China News Helps to Bolster Risk Appetite Overnight; Currencies Bid for Now
Any element of fear and uncertainty has been taken out of the markets for the time being, with currencies getting a reprieve against the US Dollar and attempting to mount more sizable corrective efforts. Currency gains accelerated in early Thursday trade, with the Euro contemplating a push back above 1.4200. The antipodeans have been finding some relative strength on the day with news out of China that the country could invest several billion dollars in the New Zealand economy and hundreds of billions in the Australian economy, helping to generate additional bids. An FT report also says that China has interest in European bail-out bonds and this is also contributing to the risk positive environment. Finally ECB President Trichet was on the wires with some hawkish talk after acknowledging upside risks to inflation.
Relative Performance Versus the USD Thursday (as of 11:15GMT)
On the data front, Australian capex data came in quite solid, although RBA Battellino did mitigate some of the positive reaction after expressing concern over the pressure of rising interest rates on the housing sector. This contributed to yet another drop off in Aud/Nzd, which has been under intense pressure over the past several days. Still, Battellino offered an overall encouraging outlook for the local economy and we could see the Australian Dollar look to extend gains for the remainder of the day. Elsewhere, the resurgence in risk appetite helped to bid the Eur/Chf cross of its record lows below 1.2300. Various SNB officials have been on the wires in recent days expressing concern over the rapid appreciation in the Franc, and we would recommend keeping a close watch on price action in this currency. In Germany, import prices were softer, while in Switzerland, the Swiss trade balance showed improvement driven by surging exports.

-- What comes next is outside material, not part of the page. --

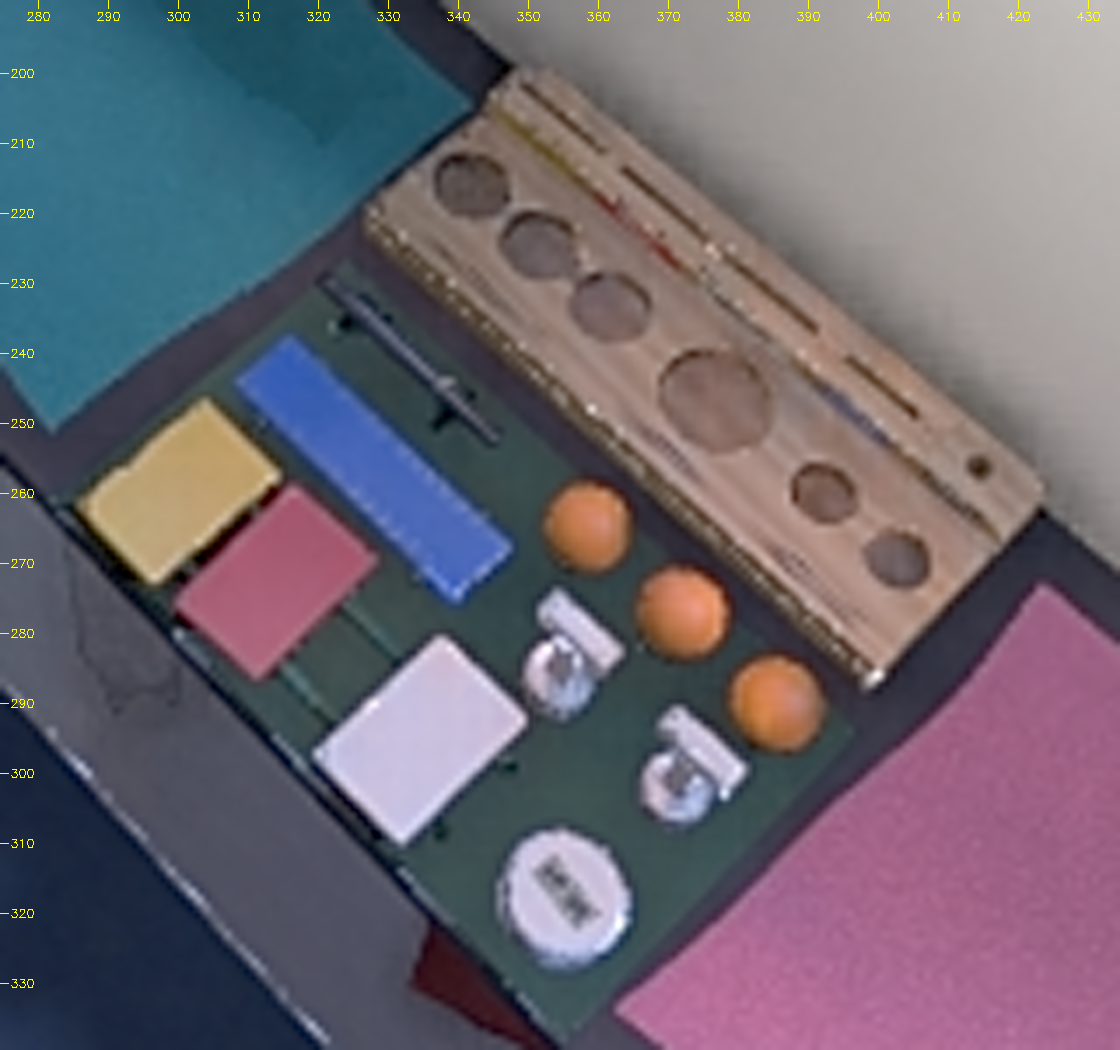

On Wednesday we warned of the potential for a currency bounce following a sizeable broad based USD rally, and we are seeing this play out right now. However, we still would take the latest price action with a grain of salt as the global macro economy faces some significant risks, particularly with respect to the Eurozone economy and the fate of the peripheral nations.
Looking ahead, US GDP and initial jobless claims stand out on the North American calendar. US equity futures are tracking slightly higher, while commodities have reversed course and are in the red ahead of the North American open.

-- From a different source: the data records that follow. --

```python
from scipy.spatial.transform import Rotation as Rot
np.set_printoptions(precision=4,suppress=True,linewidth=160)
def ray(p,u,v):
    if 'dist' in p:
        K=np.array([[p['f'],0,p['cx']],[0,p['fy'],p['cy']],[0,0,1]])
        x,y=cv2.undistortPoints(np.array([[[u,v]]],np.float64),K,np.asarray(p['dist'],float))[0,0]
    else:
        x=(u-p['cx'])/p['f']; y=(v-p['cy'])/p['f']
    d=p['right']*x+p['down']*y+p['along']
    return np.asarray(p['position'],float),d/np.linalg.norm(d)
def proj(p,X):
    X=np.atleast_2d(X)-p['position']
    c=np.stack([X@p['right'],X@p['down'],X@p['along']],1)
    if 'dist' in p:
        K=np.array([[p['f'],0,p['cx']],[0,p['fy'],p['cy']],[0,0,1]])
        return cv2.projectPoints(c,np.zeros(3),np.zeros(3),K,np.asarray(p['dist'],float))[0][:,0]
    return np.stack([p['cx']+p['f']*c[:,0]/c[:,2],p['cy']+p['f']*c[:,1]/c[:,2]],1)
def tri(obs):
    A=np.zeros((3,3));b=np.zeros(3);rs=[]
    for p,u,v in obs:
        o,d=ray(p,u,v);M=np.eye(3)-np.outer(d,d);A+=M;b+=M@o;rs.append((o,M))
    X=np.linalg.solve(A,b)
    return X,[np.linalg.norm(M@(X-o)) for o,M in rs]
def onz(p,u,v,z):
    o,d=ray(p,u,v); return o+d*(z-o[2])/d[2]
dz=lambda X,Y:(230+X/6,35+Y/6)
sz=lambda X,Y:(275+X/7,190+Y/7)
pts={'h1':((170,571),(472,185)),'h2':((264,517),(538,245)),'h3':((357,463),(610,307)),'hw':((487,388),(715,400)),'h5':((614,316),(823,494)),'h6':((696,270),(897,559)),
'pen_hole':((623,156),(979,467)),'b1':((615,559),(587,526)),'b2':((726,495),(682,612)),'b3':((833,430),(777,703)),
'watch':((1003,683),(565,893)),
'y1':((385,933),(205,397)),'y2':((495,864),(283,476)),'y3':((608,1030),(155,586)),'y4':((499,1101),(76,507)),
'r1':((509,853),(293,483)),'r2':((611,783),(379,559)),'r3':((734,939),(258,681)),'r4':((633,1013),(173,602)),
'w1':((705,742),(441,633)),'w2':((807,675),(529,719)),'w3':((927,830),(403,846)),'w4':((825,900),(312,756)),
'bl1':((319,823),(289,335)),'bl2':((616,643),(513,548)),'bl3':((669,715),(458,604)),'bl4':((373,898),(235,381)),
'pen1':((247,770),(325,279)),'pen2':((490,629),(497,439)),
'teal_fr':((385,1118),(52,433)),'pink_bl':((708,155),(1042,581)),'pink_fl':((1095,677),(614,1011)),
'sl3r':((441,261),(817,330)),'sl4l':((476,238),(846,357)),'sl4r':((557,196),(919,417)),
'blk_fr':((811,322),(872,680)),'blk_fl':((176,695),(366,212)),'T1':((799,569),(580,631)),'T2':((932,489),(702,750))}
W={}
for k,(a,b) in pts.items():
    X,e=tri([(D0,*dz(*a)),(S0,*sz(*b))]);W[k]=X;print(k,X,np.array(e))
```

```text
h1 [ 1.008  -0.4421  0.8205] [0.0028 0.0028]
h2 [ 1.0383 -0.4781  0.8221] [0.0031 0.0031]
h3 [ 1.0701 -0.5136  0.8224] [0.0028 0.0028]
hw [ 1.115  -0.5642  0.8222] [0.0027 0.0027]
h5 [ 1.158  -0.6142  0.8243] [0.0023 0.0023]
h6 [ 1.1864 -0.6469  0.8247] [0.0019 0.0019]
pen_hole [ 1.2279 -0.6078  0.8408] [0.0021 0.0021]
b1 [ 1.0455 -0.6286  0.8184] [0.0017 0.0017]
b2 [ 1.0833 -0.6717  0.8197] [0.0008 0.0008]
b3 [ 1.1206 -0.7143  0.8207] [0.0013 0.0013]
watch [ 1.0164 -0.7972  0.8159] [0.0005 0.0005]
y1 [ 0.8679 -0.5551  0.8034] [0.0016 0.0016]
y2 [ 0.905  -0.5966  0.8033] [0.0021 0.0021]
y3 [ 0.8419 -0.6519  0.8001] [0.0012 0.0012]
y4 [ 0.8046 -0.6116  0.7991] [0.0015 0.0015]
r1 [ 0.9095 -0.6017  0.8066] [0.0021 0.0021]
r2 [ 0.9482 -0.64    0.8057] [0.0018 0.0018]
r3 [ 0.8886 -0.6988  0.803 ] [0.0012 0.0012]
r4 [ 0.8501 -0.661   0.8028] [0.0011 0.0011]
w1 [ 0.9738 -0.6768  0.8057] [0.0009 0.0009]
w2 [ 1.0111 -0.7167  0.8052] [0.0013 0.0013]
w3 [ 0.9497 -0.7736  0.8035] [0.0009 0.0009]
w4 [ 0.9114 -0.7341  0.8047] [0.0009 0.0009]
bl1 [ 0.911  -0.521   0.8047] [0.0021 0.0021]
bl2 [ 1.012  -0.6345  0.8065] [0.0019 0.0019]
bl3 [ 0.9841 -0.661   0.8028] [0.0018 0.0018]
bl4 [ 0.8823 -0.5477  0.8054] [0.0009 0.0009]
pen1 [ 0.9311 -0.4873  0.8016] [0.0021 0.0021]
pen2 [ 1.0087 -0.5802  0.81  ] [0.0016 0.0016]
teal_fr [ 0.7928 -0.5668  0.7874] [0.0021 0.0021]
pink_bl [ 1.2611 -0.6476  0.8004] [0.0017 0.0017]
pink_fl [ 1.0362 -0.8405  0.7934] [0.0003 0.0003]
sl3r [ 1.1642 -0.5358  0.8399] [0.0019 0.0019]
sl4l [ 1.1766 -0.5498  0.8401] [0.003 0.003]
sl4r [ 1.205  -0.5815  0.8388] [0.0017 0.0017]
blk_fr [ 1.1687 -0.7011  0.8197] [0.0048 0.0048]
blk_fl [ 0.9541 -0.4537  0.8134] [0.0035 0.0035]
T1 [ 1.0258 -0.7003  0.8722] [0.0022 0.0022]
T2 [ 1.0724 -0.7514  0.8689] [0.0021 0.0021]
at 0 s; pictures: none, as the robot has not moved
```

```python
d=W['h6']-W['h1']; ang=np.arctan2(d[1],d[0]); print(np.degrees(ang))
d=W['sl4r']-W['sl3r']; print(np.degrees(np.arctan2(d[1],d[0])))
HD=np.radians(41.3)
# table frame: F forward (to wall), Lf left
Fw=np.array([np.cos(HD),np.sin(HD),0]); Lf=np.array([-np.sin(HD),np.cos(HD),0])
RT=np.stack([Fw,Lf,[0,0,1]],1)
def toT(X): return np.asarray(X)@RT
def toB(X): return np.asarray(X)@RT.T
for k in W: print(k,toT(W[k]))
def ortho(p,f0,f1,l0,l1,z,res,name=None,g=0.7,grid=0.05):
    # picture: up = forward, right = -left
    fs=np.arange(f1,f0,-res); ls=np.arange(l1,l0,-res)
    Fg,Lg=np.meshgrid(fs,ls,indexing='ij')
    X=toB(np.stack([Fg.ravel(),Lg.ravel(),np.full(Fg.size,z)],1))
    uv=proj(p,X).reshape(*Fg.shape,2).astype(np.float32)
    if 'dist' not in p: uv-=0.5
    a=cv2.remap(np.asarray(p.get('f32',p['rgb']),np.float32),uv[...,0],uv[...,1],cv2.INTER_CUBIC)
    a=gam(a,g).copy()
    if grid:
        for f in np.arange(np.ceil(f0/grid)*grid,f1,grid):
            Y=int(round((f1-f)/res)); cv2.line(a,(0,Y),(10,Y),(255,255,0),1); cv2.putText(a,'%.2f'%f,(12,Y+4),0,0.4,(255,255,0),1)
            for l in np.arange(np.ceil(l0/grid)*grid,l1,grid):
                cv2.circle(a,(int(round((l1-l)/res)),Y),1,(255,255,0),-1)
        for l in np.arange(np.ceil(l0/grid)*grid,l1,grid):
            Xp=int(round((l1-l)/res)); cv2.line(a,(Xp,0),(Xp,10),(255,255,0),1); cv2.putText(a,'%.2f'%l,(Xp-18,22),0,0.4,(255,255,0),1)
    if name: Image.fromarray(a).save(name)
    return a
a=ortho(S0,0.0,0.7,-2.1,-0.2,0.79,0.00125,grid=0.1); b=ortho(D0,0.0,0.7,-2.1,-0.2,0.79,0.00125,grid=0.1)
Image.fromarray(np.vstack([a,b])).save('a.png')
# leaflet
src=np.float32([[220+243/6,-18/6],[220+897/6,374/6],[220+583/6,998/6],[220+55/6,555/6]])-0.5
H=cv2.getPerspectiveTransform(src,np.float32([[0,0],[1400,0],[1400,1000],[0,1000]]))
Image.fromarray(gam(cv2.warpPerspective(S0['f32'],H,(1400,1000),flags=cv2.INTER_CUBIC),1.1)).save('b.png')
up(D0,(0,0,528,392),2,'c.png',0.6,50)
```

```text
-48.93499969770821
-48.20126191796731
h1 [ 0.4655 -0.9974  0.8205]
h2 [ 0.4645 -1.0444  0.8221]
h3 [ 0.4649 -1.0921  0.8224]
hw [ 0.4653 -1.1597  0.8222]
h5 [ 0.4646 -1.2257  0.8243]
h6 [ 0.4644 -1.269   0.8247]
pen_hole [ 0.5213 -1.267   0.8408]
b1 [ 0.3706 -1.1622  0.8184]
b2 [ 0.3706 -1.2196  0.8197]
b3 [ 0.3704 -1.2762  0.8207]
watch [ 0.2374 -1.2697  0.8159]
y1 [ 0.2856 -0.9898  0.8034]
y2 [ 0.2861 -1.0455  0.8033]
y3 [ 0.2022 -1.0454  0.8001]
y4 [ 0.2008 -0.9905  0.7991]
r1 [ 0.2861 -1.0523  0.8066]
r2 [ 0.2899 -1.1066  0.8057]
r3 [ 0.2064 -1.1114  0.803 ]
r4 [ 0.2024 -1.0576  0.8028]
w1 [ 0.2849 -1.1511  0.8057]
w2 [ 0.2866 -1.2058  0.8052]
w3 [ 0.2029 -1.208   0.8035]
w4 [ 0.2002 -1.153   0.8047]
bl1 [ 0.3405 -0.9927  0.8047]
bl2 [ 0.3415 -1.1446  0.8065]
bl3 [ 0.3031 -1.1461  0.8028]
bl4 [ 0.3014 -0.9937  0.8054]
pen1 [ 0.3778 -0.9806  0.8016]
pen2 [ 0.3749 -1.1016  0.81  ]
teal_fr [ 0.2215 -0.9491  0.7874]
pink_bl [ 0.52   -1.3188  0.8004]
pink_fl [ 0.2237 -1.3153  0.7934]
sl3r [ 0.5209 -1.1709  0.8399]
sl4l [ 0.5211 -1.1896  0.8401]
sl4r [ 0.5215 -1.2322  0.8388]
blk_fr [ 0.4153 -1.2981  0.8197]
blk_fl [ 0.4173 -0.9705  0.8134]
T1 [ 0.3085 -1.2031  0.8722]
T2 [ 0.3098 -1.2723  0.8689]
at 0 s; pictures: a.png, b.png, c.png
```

EUR/USD: The market continues to show signs of weakness following the break below 1.4155 support several days back, and the risks from here are for deeper setbacks over the coming days towards next key support in the 1.3800’s. Look for a clear break below 1.4045 to confirm and accelerate, while current rallies should be well capped ahead of 1.4350.
USD/JPY: After undergoing a fairly intense drop off from the 85.50 area several days back, the market looks to have finally found some support by the bottom of the daily Ichimoku cloud and could be in the process of carving out some form of a base. Look for setbacks to continue to be well supported in the 80.00’s with only a close back below 79.50 to give reason for concern. From here we see the risks for a fresh upside extension back towards the recent range highs at 85.50 over the coming days.
GBP/USD: The market is starting to give way, with the price settling back below the 50-Day SMA to warn of additional declines over the coming sessions. Look for deeper setbacks below 1.6000, with current rallies now expected to be well capped ahead of 1.6500. Ultimately, only back above 1.6520 gives reason for concern.
USD/CHF: Starting to show signs of basing off of the recently established record lows by 0.8550, with the market putting in a solid bullish close for two consecutive weeks and breaking back above the previous weekly high. Next key resistance comes in by 0.9000 and a break above will further confirm recovery structure and open the door for a move back towards a medium-term lower top at 0.9340. Look for current intraday setbacks to be well supported above 0.8650 on a daily close basis. Ultimately, only a daily close back below 0.8650 delays and gives reason for concern.
A Japanese exporter has led sales in Usd/Jpy with specs on the bid. Central banks are active bidders in Eur/Usd with momentum types and a Far East name trying to cap gains. Decent size French and UK clearer sales in Cable.